Она смеется, но без юмора.
— Никто не может мне помочь.
— Мэдисон, я хочу помочь. — Я хватаю ее за запястье и притягиваю к себе, прижимая ее тело к своему. — Позволь мне помочь тебе.
Я помогу ей. Она должна понять, что теперь она моя. Назад дороги нет. Я не отпущу ее, и если ее муж придет за ней, она не будет убегать. Я убью его. Я убью любого гребаного идиота, которому придет в голову причинить ей боль.
Ее губы приоткрываются, притягивая мой взгляд.
— И что? Позволить тебе помочь мне и нарушить при этом свою клятву. Я не стану причиной, по которой ты их нарушишь.
Я изогнул бровь.
— Думаю, этот корабль отплыл в тот день, когда мы встретились. И я не хороший человек, Мэдисон. Может, сейчас я и священник, но раньше… — Я качаю головой. — Я никогда не хотел ничего так, как хочу тебя.
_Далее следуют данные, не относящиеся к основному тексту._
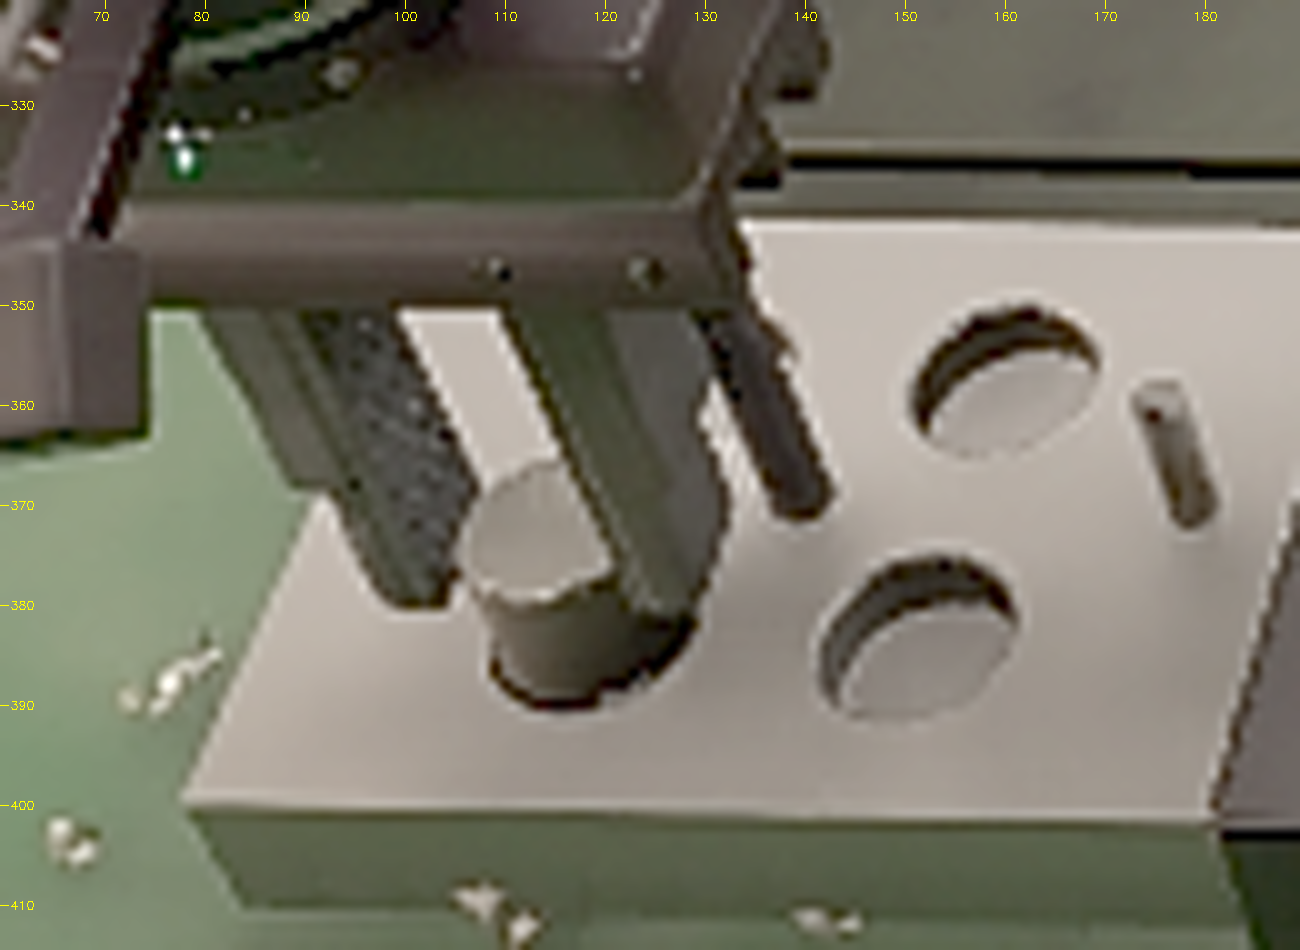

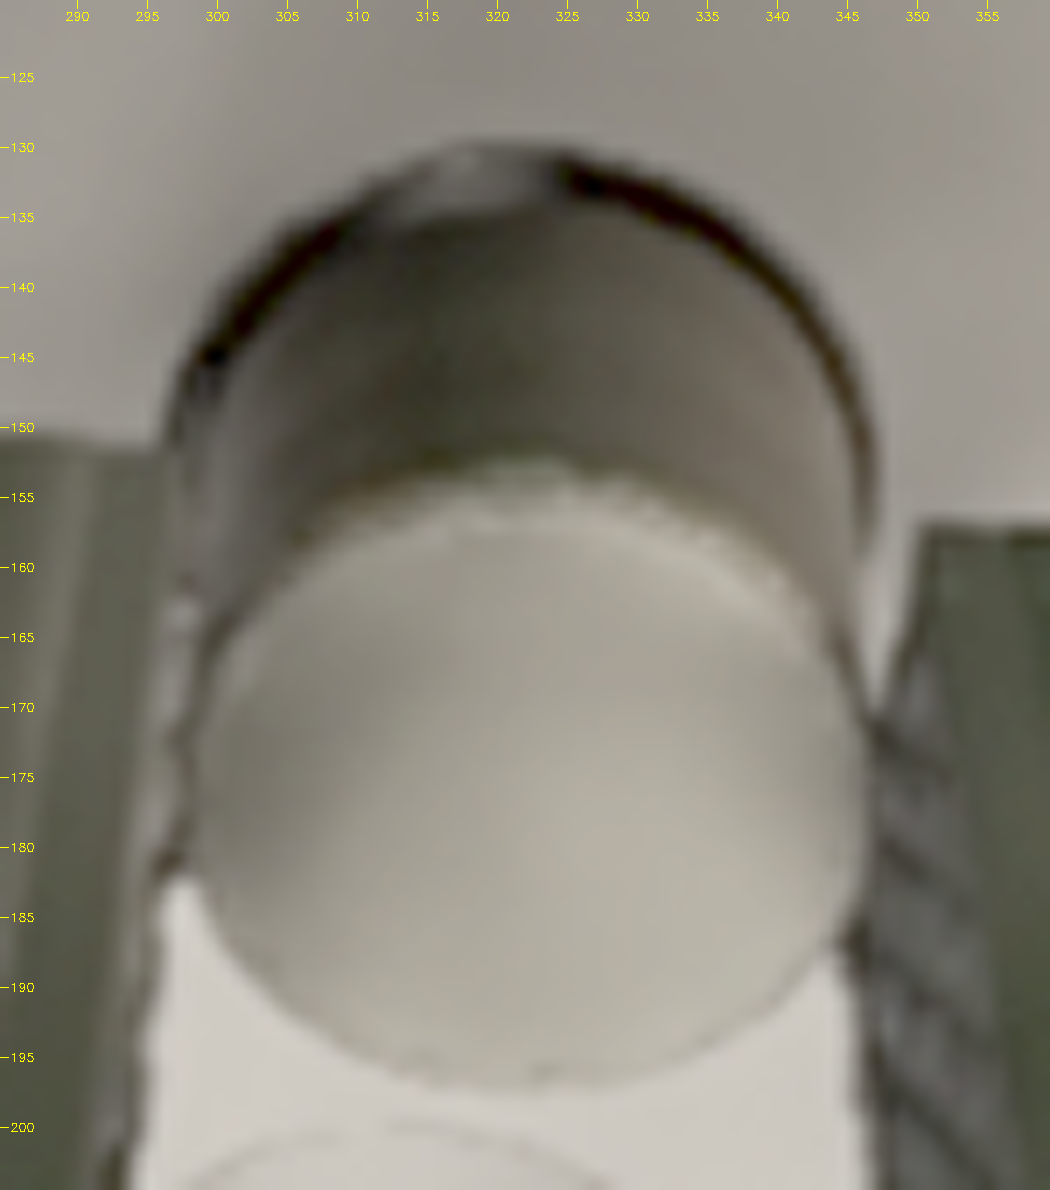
Она вздрагивает, глаза расширяются, когда она наклоняет голову ко мне. Это безрассудно и глупо — находиться с ней в таком положении в церкви, куда может зайти кто угодно, но я не могу найти в себе силы наплевать на это. Вместо этого я прижимаю свои губы к ее губам и целую ее, впиваясь в них со всеми своим желаниями потребностями.
Мои руки переходят от ее запястий к затылку, пробираясь сквозь волосы. Наши языки исследуют рот друг друга. Я облизываю ее шею, пробую на вкус и дразню, пока она не задыхается от желания.
— Ты нужна мне прямо сейчас, — дышу я ей в губы.
— Но, Данте…
— Перестань беспокоиться о моих клятвах. Я уже нарушил их, и я нарушу их еще миллион раз ради тебя.
Я прикусываю ее нижнюю губу и тяну за нее.
— Позволь мне показать тебе, каким может быть удовольствие между нами.
Она кусает губы, но на них появляется небольшая улыбка. Она кивает, задыхаясь, когда я поднимаю ее и усаживаю на одну из скамей. Наши руки и губы исследуют друг друга с отчаянной жаждой. Я укладываю ее на скамью, просовываю руки под рубашку и играю с ее твердыми сосками.
— Данте, — стонет она, когда я щипаю ее, ее голос тихим эхом разносится по пустой церкви, но меня уже не волнует наше окружение.
Я снимаю с нее рубашку, открывая ее голодному взгляду, стягиваю чашечки лифчика, чтобы обнажить самые совершенные груди, которые я когда-либо видел.
— Мне нужно попробовать тебя на вкус прямо сейчас.